Performance and power modeling of multi-tier Web services. Using SML to develop composable models to predict performance (and answer what-if questions) about multi-tier Internet services.
- Students: Peter Bodik, Rean Griffith (postdoc)
- Collaborators: Moises Goldszmidt, Microsoft Research Silicon Valley
- Alumni: Charles Sutton (RAD Lab postdoc, now professor at Univ. of Edinburgh)
Recent Papers: (PDFs can mostly be found here once camera-ready submitted)
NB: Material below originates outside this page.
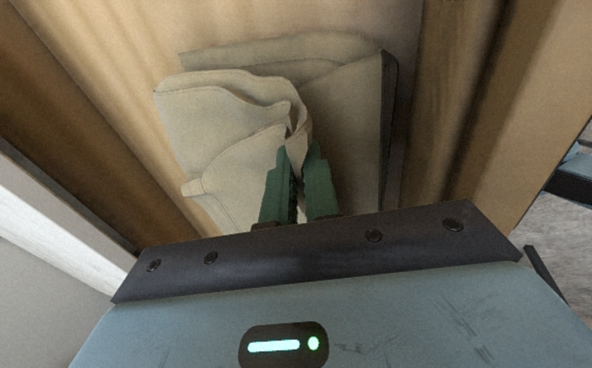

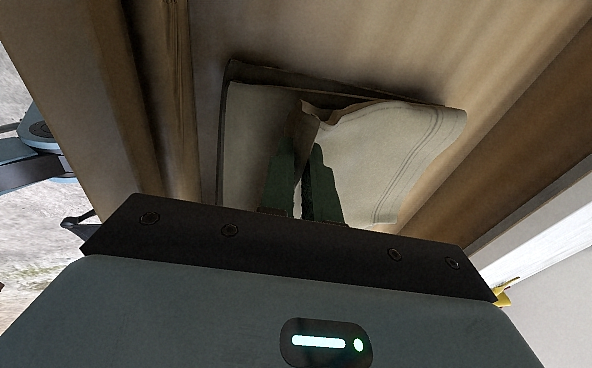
- Peter Bodík, Moises Goldszmidt, Hans Andersen, Armando Fox, Dawn Woodard. Fingerprinting the Datacenter: Automated Classification of Performance Crises. Proc. EuroSys 2010 (to appear).
- Peter Bodík, Rean Griffith, Charles Sutton, Armando Fox, Michael Jordan, David Patterson. Automatic Exploration of Datacenter Performance Regimes. Proc. Workshop on Automatic Control for Datacenters and Clouds (ACDC 2009), Barcelona, Spain.
- Peter Bodík, Moisés Goldszmidt, Armando Fox. HiLighter: Automatically Building Robust Signatures of Performance Behavior for Small- and Large-Scale Systems. Proc. SysML 2008, San Diego, CA, December 2008.
- Peter Bodík, Charles Sutton, Armando Fox, David Patterson and Michael Jordan. Response-Time Modeling for Resource Allocation and Energy-Informed SLAs. Proc. SysML’07, Vancouver, BC, December 2007.
More Detail:
The intersection of power management and performance is of particular interest to us. Datacenter operators are interested in saving power only if there is no risk of violating the SLA (e.g. due to slower performance from being in a lower-power mode). Our goal is therefore to construct SML models that predict performance (i.e. SLA compliance) based on resource utilization and power state, allowing us to put parts of the system into a lower-power state without violating the SLA. Early results using nonlinear quantile regression show that we can keep the CPU in a low-power state for a higher percentage of the time than the CPU’s built-in power management policy (AMD PowerNow) while triggering few or none of the SLA violations caused by the built-in policy. Our eventual goal is that a collection of such analysis tools would inform the decisions of a “Datacenter Director” making global policy within the datacenter, in contrast to most current approaches in which components manage their own power and often end up working at cross-purposes.